Information Fusion | 2006

GPS/IMU data fusion using multisensor Kalman filtering: introduction of contextual aspects

Francois Caron; Emmanuel Duflos; Denis Pomorski; Philippe Vanheeghe

The aim of this article is to develop a GPS/IMU multisensor fusion algorithm, taking context into consideration. Contextual variables are introduced to define fuzzy validity domains of each sensor. The algorithm increases the reliability of the position information. A simulation of this algorithm is then made by fusing GPS and IMU data coming from real tests on a land vehicle. Bad data delivered by GPS sensor are detected and rejected using contextual information thus increasing reliability. Moreover, because of a lack of credibility of GPS signal in some cases and because of the drift of the INS, GPS/INS association is not satisfactory at the moment. In order to avoid this problem, the authors propose to feed the fusion process based on a multisensor Kalman filter directly with the acceleration provided by the IMU. Moreover, the filter developed here gives the possibility to easily add other sensors in order to achieve performances required.

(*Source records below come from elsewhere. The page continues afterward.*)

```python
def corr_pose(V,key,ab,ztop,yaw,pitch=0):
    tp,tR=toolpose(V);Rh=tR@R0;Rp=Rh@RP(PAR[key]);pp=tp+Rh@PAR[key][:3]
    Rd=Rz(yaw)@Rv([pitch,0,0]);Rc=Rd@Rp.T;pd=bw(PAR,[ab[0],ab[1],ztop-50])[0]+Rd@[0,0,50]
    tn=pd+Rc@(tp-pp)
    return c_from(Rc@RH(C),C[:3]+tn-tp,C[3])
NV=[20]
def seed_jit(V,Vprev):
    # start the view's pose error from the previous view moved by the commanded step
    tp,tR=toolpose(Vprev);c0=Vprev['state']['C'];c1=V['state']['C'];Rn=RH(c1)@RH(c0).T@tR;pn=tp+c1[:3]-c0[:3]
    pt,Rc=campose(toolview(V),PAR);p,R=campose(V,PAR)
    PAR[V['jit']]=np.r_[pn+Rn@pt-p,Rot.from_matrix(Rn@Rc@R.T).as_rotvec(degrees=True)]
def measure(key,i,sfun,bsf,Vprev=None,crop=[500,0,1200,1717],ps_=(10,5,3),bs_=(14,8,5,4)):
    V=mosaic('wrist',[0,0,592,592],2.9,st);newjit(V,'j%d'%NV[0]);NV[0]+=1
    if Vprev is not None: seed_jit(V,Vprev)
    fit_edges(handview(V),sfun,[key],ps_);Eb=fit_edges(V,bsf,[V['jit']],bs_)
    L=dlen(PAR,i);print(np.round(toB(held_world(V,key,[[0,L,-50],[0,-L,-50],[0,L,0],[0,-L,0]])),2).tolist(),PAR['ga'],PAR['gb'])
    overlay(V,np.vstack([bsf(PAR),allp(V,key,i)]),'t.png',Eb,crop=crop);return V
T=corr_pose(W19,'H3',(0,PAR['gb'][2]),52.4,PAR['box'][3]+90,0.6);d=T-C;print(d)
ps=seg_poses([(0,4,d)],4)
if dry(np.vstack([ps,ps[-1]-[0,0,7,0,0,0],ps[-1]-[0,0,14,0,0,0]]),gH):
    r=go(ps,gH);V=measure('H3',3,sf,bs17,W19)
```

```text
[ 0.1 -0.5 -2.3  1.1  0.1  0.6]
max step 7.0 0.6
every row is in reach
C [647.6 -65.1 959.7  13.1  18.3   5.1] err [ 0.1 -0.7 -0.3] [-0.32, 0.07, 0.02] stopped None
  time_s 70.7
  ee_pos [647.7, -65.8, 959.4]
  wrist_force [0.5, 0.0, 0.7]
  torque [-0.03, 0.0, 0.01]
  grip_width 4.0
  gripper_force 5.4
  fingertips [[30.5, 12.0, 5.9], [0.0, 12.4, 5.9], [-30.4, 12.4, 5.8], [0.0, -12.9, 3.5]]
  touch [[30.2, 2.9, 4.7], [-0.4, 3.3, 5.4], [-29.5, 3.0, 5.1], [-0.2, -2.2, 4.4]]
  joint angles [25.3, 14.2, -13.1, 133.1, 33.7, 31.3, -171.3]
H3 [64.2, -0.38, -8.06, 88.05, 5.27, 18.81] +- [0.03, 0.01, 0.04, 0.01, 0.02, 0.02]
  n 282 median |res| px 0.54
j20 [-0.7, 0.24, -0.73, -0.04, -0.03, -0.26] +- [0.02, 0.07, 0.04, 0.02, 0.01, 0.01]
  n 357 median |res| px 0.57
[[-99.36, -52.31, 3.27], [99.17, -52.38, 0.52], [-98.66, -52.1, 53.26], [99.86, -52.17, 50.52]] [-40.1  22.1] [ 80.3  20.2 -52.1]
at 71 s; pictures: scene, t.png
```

IEEE Transactions on Signal Processing | 2007

Particle Filtering for Multisensor Data Fusion With Switching Observation Models: Application to Land Vehicle Positioning

Francois Caron; Manuel Davy; Emmanuel Duflos; Philippe Vanheeghe

This paper concerns the sequential estimation of a hidden state vector from noisy observations delivered by several sensors. Different from the standard framework, we assume here that the sensors may switch autonomously between different sensor states, that is, between different observation models. This includes sensor failure or sensor functioning conditions change. In our model, sensor states are represented by discrete latent variables, whose prior probabilities are Markovian. We propose a family of efficient particle filters, for both synchronous and asynchronous sensor observations as well as for important special cases. Moreover, we discuss connections with previous works. Lastly, we study thoroughly a wheel land vehicle positioning problem where the GPS information may be unreliable because of multipath/masking effects


IEEE Transactions on Signal Processing | 2008

Bayesian Inference for Linear Dynamic Models With Dirichlet Process Mixtures

Francois Caron; Manuel Davy; Arnaud Doucet; Emmanuel Duflos; Philippe Vanheeghe

Using Kalman techniques, it is possible to perform optimal estimation in linear Gaussian state-space models. Here, we address the case where the noise probability density functions are of unknown functional form. A flexible Bayesian nonparametric noise model based on Dirichlet process mixtures is introduced. Efficient Markov chain Monte Carlo and sequential Monte Carlo methods are then developed to perform optimal batch and sequential estimation in such contexts. The algorithms are applied to blind deconvolution and change point detection. Experimental results on synthetic and real data demonstrate the efficiency of this approach in various contexts.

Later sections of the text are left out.